RIP Kobe: Local celebs and athletes remember the Philly native NBA legend

Bryant, 41, and his daughter Gianna, 13, died when their helicopter crashed in California on Sunday.

Kobe Bryant was a lifelong Eagles fan

Kobe Bryant was a lifelong Eagles fan

AP Photo / Kevork Djansezian

It feels like the entire nation is mourning Kobe Bryant, the Philly native and basketball great who died Sunday at 41 in a helicopter crash in California.

The helicopter went down near Calabasas, a city in Los Angeles County just west of the San Fernando Valley, killing Bryant and others on board — including his 13-year-old daughter, Gianna. The NTSB is investigating the cause of the crash.

A graduate of Lower Merion High who was recruited directly from that Ardmore school to the NBA, where he had a 20-year career with the Los Angeles Lakers, Bryant always kept Philadelphia close to his heart and was a lifelong Eagles fan.

Father Joe “Jellybean” Bryant was a basketball player too, who played for the Sixers before moving the family briefly from Philly to Italy so he could play in the overseas league. The Bryants returned in time for young prodigy Kobe to stun local audiences at Lower Merion. Upon graduation, he declared himself eligible for the NBA draft.

Bryant’s ascent to legendary status was challenged in 2003, when a woman accused him of rape. The case was settled out of court.

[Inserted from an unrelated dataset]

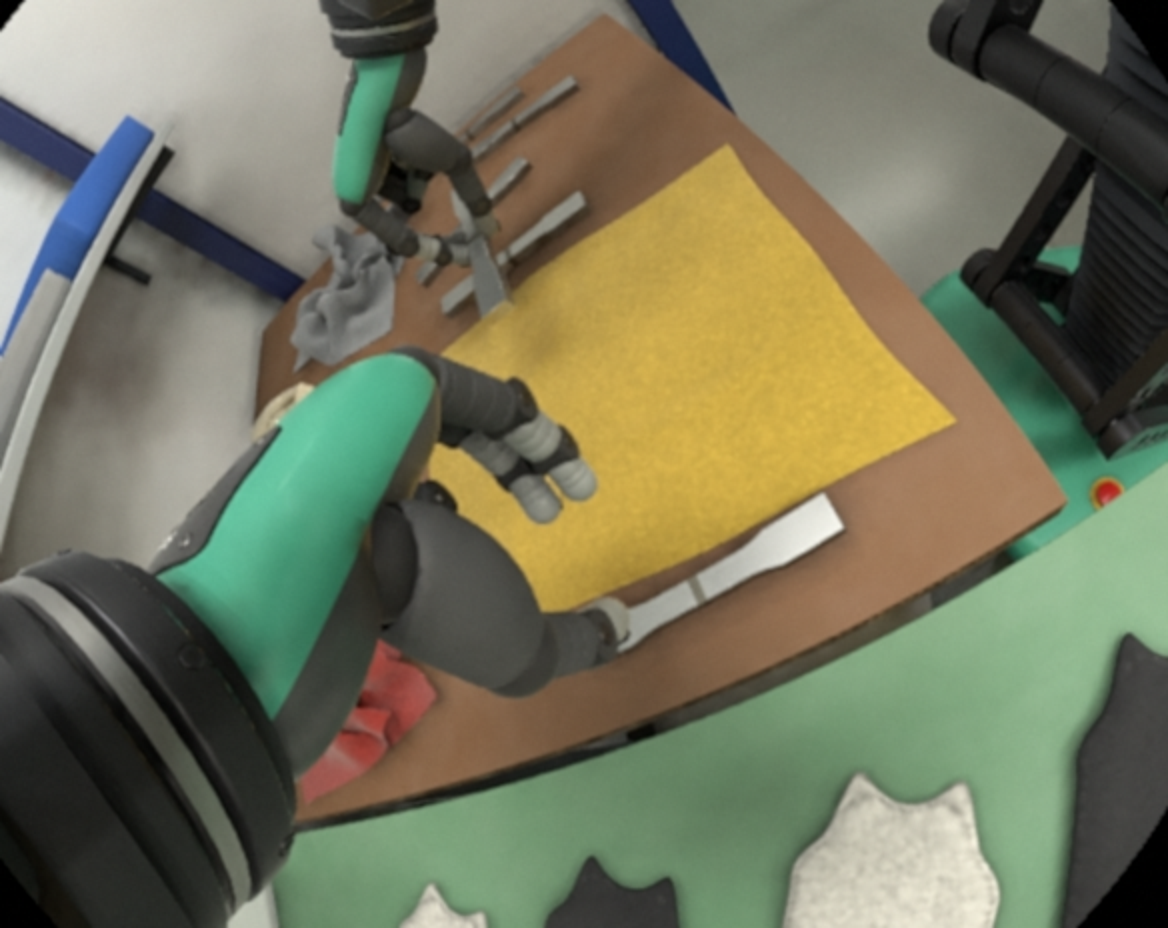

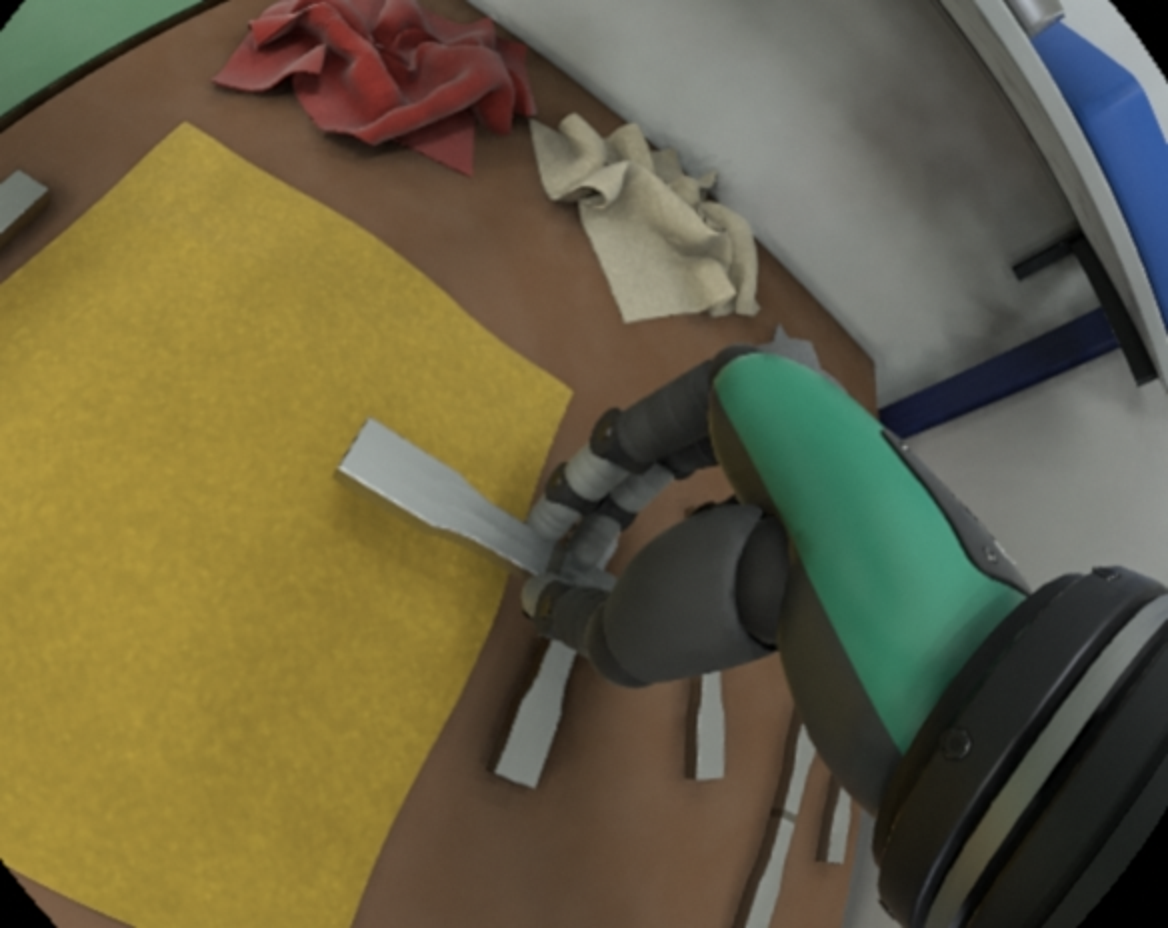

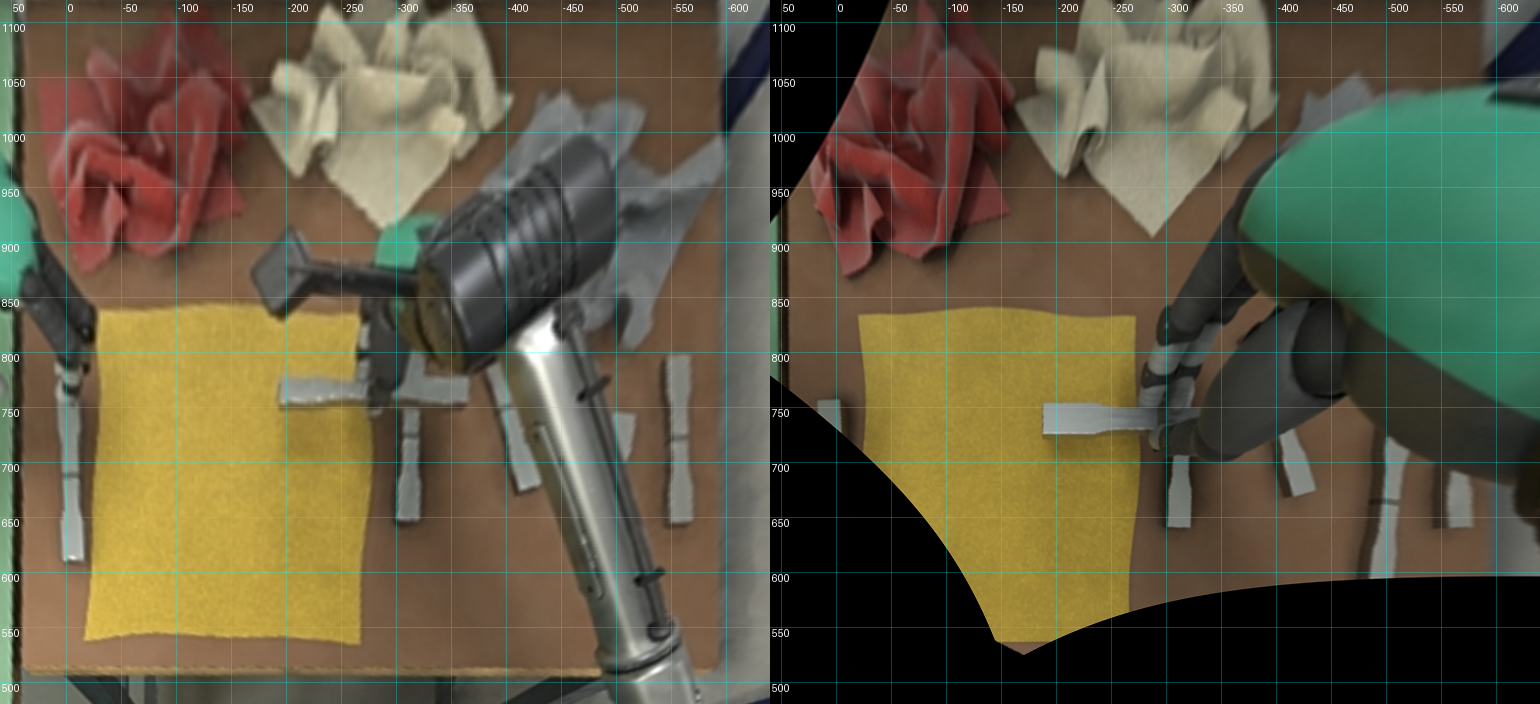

In addition to basketball, Bryant had a mind for business. He was an early investor in sports drink BodyArmour, and wrote and co-directed at least four of the brand’s ads. He had also cofounded an investment firm, and worked hard to promote women’s basketball. Before her untimely death, his daughter, known as “Gigi,” was a rising baller herself, who had rekindled her dad’s love of the game.

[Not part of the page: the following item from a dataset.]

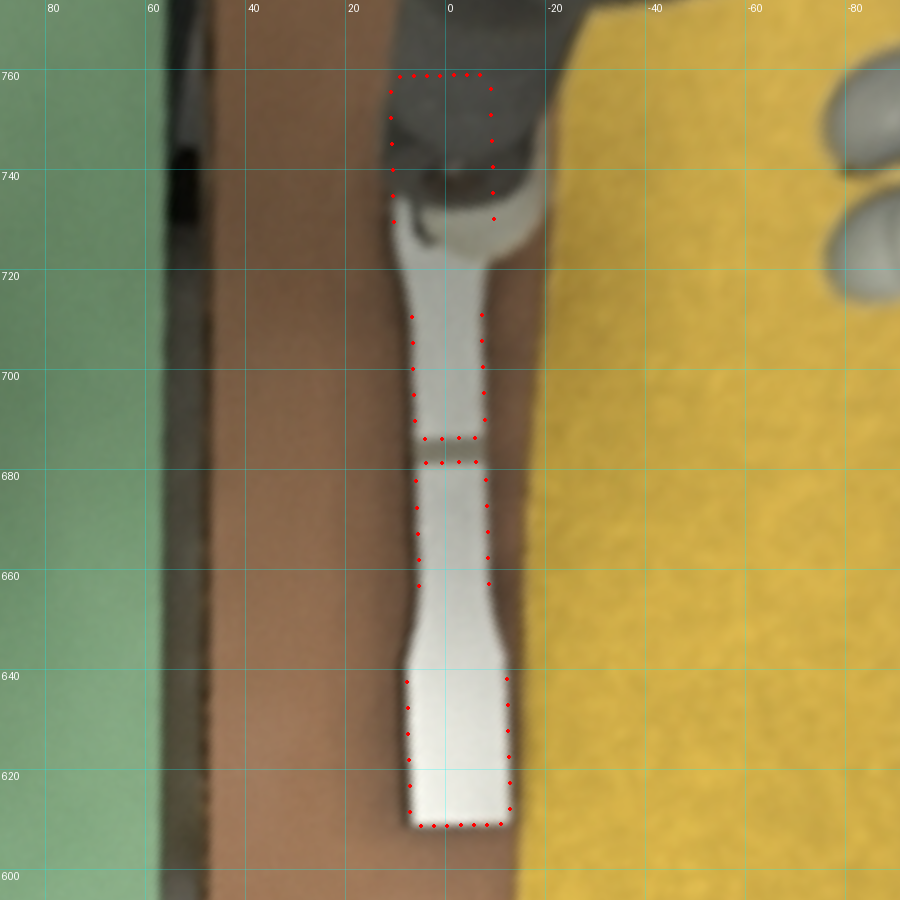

An 18-time NBA All-Star, Bryant was the third-leading all-time scorer in league history when he retired in 2016.

Ironically, that record was broken the night before his death — in Philadelphia — when LeBron James inched past him during a nationally-televised Lakers-Sixers matchup. Kobe even tweeted about it, in gracious form.

Here’s how some of Philly’s best-known athletes and sports celebs are reacting to the news.

Kobe gets Philly love from sports stars, musicians, elected officials

Bryant was the reason Sixers star Joel Embiid started playing ball in the first place, Embiid said.

Eagles QB Carson Wentz offered prayers for Kobe’s family, saying that the legend was “gone too soon.”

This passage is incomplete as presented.